At this point, Mother Superior is waiting to hear from Rome, with whom she has politely and faithfully collaborated, even though, as another source told LifeSite, the archdiocese tried to spread rumors about her state of health, trying to discourage Carmelite nuns from other monasteries in the United States from moving to join her.
“Mother Pia is a beautiful, holy, devout and grace-filled nun,” one source told LifeSite. “I am blessed to know her. She is also very sharp witted. Any thought that she is somehow compromised is pure slander.”
LifeSite was also informed that the same group of clergymen trying to close down Carmel have “spent their entire careers closing churches and schools and who were leaders during the sex abuse scandals who failed to lead us out of them while persecuting those priests who did speak out.”
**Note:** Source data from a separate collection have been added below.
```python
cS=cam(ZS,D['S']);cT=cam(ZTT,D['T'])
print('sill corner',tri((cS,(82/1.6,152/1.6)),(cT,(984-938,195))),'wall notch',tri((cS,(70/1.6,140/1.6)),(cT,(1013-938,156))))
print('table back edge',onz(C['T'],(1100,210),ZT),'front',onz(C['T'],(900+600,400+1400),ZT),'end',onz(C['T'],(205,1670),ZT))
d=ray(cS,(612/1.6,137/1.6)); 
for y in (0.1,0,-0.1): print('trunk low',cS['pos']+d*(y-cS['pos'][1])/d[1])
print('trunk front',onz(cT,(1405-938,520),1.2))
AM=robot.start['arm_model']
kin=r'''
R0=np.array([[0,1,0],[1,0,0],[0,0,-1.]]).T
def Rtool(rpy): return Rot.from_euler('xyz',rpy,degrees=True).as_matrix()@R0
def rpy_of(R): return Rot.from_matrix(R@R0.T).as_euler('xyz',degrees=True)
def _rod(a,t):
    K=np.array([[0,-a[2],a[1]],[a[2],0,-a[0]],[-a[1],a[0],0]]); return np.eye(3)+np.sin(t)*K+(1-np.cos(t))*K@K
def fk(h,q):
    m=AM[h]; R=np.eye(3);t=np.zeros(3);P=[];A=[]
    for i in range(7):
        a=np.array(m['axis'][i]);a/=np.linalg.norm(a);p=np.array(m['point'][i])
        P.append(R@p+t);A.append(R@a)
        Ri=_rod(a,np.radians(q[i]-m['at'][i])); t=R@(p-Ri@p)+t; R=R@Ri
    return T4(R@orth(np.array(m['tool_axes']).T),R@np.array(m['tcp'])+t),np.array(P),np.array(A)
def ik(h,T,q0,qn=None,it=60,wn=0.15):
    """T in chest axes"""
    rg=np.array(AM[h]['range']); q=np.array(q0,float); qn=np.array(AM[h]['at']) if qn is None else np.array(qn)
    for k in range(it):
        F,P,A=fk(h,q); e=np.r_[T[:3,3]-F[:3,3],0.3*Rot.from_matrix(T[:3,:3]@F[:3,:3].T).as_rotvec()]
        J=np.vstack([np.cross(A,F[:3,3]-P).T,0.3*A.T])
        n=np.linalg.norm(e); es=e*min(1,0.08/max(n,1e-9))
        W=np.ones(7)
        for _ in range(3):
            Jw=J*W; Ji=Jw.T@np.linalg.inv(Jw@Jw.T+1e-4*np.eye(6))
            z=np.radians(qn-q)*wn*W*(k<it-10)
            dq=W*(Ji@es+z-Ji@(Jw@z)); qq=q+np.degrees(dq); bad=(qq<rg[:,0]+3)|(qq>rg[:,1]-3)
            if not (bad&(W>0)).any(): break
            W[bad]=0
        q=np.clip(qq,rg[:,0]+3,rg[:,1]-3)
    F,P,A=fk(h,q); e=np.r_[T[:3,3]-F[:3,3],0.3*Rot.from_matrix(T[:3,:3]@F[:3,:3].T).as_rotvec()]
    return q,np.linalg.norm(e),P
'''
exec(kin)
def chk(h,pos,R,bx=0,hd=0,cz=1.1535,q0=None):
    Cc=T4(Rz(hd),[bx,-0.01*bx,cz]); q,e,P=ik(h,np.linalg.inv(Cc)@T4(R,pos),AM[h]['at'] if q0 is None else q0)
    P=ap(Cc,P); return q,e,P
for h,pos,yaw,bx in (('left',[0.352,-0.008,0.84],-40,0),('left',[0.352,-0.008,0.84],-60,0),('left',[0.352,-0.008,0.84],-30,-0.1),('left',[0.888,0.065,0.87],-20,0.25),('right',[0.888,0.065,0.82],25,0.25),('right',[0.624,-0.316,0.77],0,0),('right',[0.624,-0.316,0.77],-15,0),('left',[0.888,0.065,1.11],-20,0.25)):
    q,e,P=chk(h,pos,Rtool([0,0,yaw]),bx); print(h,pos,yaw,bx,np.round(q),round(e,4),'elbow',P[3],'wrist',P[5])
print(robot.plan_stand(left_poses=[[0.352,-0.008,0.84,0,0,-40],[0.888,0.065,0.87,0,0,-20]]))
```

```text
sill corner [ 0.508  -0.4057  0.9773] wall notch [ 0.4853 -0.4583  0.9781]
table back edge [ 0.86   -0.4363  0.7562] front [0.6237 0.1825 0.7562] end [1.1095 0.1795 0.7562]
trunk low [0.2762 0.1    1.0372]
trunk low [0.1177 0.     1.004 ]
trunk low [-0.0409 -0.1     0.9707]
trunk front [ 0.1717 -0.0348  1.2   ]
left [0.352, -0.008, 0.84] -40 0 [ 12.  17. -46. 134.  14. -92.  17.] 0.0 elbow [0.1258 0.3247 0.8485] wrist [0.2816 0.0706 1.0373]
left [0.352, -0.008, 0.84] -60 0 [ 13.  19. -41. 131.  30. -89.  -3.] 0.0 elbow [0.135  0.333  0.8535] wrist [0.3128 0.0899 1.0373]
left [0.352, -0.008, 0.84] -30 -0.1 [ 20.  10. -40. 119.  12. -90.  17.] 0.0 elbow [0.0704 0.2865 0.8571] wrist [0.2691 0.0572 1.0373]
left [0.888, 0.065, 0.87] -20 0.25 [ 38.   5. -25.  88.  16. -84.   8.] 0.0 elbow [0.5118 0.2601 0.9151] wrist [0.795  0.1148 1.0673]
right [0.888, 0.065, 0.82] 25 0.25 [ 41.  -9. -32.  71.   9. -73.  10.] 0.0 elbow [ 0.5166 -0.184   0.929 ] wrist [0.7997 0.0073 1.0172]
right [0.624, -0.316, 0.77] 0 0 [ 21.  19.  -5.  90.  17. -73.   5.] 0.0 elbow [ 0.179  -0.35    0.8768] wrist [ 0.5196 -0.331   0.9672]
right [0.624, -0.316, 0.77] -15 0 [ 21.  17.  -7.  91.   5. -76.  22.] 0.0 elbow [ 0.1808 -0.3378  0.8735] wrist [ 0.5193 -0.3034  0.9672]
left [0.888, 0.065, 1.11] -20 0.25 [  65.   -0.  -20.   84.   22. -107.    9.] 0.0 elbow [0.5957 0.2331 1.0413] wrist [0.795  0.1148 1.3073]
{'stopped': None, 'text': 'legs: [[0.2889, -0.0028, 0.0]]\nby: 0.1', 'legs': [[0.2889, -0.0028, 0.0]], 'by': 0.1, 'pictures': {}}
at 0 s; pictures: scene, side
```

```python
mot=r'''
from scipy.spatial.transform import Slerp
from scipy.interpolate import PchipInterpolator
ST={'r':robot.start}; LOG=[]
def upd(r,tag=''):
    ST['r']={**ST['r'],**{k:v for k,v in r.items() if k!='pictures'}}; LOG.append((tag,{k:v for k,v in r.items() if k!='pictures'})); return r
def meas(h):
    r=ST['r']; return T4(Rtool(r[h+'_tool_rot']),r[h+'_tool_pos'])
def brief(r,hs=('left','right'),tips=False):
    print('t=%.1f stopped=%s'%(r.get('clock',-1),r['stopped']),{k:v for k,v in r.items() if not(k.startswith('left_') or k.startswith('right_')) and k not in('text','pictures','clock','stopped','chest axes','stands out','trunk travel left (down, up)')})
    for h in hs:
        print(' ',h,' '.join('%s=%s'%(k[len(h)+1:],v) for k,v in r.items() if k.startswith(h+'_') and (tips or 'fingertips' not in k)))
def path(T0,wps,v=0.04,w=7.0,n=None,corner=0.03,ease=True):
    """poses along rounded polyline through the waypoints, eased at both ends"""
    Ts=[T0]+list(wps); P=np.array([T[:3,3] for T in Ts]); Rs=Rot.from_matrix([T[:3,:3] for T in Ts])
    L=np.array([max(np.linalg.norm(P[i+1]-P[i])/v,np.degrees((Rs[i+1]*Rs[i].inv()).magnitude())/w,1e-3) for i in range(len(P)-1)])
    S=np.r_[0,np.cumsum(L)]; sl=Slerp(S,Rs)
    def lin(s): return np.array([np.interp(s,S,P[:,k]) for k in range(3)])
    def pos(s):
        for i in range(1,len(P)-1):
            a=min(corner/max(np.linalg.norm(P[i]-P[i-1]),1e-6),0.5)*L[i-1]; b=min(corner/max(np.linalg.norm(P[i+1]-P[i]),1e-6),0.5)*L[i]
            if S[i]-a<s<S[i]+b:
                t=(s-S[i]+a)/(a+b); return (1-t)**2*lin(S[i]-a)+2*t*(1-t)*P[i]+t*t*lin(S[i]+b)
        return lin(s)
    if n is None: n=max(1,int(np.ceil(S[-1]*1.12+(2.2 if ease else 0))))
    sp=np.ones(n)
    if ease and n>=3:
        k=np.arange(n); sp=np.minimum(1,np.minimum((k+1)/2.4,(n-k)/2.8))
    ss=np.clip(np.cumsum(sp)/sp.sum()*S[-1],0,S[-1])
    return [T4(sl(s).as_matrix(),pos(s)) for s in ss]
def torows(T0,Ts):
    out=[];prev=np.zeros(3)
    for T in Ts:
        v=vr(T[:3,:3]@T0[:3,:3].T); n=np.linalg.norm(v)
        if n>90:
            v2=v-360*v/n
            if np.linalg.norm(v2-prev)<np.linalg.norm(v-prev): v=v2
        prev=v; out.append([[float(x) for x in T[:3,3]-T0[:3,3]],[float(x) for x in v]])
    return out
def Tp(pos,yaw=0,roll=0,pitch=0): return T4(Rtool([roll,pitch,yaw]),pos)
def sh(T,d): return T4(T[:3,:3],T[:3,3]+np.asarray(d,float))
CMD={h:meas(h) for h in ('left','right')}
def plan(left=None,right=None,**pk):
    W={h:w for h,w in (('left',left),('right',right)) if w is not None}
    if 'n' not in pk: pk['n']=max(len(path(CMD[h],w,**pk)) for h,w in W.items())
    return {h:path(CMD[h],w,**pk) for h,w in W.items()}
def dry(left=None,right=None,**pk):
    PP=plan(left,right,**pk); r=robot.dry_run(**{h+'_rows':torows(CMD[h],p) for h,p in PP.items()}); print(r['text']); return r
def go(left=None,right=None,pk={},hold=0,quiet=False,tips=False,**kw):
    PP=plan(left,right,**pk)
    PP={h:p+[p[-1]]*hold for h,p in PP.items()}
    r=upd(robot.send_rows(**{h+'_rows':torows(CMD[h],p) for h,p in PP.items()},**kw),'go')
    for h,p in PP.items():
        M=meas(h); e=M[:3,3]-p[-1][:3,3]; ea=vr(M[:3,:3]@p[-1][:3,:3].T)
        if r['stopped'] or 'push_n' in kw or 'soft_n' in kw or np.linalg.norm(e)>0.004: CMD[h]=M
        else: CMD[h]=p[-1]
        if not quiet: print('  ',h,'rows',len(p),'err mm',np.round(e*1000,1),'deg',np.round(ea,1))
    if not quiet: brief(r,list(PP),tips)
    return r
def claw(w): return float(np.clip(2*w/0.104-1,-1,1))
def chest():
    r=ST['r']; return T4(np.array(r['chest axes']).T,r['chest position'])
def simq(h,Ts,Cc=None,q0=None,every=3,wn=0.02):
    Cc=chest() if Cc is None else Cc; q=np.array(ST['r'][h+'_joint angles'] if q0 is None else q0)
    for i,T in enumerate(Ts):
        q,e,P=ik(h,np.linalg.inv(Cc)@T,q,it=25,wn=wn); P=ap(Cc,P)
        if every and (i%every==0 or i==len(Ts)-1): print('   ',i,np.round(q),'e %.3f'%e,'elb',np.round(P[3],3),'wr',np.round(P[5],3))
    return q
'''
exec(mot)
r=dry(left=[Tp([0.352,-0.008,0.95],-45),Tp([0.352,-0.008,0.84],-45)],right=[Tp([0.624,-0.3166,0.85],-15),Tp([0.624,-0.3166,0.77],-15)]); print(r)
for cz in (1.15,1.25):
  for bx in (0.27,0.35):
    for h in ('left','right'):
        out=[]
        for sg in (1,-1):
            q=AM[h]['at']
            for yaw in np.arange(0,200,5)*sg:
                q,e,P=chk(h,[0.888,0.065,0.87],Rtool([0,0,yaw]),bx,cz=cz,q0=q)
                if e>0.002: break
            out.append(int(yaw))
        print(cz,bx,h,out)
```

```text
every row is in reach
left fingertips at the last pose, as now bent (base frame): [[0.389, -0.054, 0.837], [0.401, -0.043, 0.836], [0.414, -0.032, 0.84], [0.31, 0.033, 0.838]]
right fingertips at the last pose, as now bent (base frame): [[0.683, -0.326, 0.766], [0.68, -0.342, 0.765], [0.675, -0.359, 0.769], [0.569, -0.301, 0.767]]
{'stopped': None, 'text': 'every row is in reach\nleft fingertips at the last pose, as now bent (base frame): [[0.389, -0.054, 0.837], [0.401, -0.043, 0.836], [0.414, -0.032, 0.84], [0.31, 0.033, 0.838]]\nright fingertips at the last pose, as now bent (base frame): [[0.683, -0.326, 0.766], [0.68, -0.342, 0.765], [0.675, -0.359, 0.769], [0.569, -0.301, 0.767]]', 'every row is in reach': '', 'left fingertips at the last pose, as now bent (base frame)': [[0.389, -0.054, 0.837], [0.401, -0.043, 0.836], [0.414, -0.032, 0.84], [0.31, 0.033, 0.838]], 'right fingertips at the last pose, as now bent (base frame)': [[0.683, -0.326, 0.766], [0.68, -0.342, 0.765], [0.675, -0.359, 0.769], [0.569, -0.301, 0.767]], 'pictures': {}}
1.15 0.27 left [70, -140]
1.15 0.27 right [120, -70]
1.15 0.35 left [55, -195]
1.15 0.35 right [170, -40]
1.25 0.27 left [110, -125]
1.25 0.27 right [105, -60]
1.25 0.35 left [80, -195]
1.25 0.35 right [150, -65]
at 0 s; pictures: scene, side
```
In an October 11 statement reaffirming his warning that Rome has a bias against tradition-minded monasteries and is out to close them down, Father Maximilian also spoke once more of the Philadelphia monastery and how it was used by Rome for a larger onslaught on the traditional Carmelite nuns in Fairfield and Valparaiso, just because they had tried to help their Philadelphia sisters of the Carmelite Order. He wrote:
In the case of the Carmelite Nuns who left Philadelphia, there was obviously a serious problem between two parties: the community of Nuns coming from Valparaiso, NE, and Fairfield, PA, to rejuvenate the Philadelphia Carmel on the one hand, and the Archdiocese, Father General, and the Association of St. Joseph on the other hand. If the Congregation was unbiased they would investigate BOTH sides of the problem – but instead the Congregation has already decided that the traditional Nuns are in the wrong and this is obvious because instead of using a third party to investigate both sides of the story the Congregation chose people on one side of the problem to investigate those on the other side of the problem (the Visitator [Father Rafal Wilkowski] is one of Father General’s right hand men – a Definitor on Father General’s Counsel, and the Co-Visitators are the current and former President of the Association). The Co-Visitators actually sent spies; they discussed the need to stop me from bringing the Sacraments and to switch the [Fairfield] Nuns over to the Novus Ordo Mass; they discussed strategies for turning the benefactors away from these traditional communities.
Father Maximilian confirmed that the Apostolic Visitation did not look to help the Philadelphia nuns continue to be an important house of prayer, especially in light of its historical role as a cradle of the devotion to St. Therese of Lisieux in the United States.
“I am not permitted,” he concluded, “to write here what they actually did during the Visitation [in Philadelphia and Fairfield] itself, but let’s just say that I was 100% correct in my assessment and that the Nuns pulling from Philadelphia was used as a pretext by the Congregation to go after these traditional Monasteries.”
LifeSiteNews has reached out to the Archdiocese of Philadelphia for comment, but has yet to hear back.